Wearable sensing technologies are becoming increasingly popular because of their vital contribution to human health, performance, personalized medicine and overall societal impact. The current generation of wearable sensor systems help to monitor health and/or provide clinically relevant data. Those that are commercially available commonly measure a real-time physiological response such as electrophysiological parameters including ECG (electrocardiography), EEG, and EMG another common example is optical sensors which can be used to measure heart rate.
Despite tremendous growth in wearable sensor platforms, there are a limited number of commercially available wearable devices capable of measuring and monitoring levels of biochemical markers present in the human body. One example is the continuous glucose monitoring system (CGM's), which are described as minimally-invasive as the sensing element (mini-needle) is inserted a couple of millimetres underneath the skin.

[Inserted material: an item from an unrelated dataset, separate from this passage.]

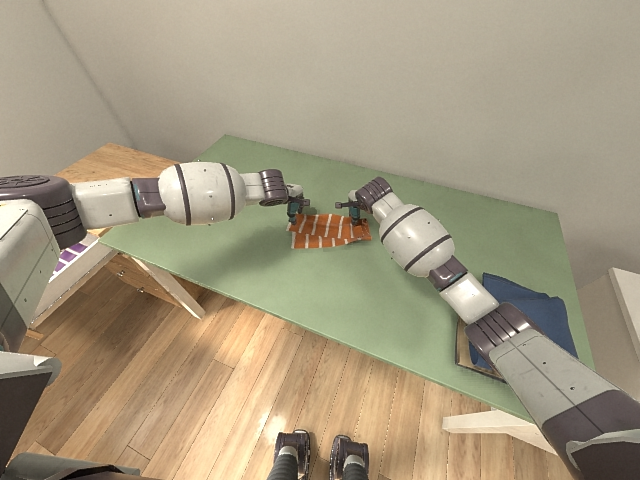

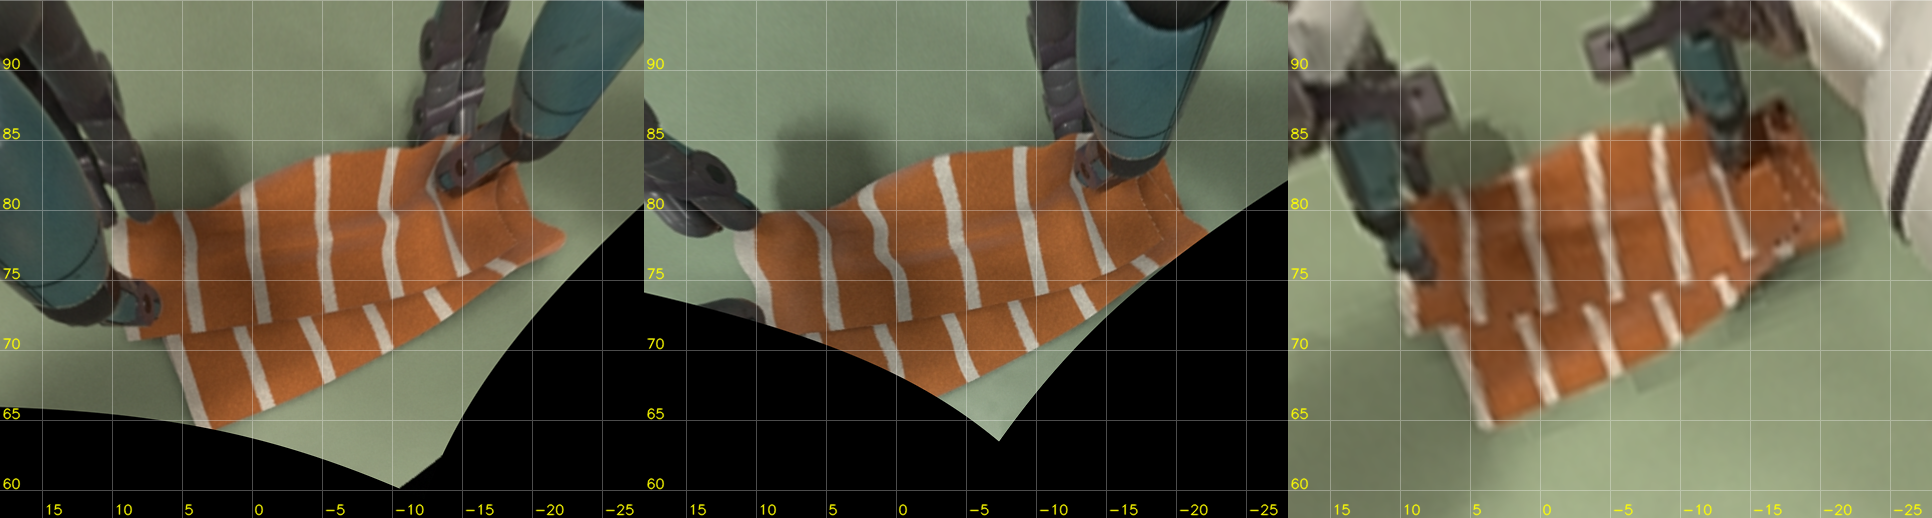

One of the major challenges for wearable devices is this ability to access areas containing biomarkers within biofluids in a non-clinical ambulatory context, and provide medically relevant measurements of the levels of the target analytes without the need for repeated manual measurement of those parameters which can be expensive and uncomfortable. Microneedles have been developed to penetrate up to 1 millimetre into the skin to interface with dermal interstitial fluid (skin tissue fluid) allowing non-invasive sensing or monitoring of various medically relevant analytes. Some potential applications include glucose monitoring, drug monitoring to assist with appropriate patient dosing as well as single use applications for cancer screening markers.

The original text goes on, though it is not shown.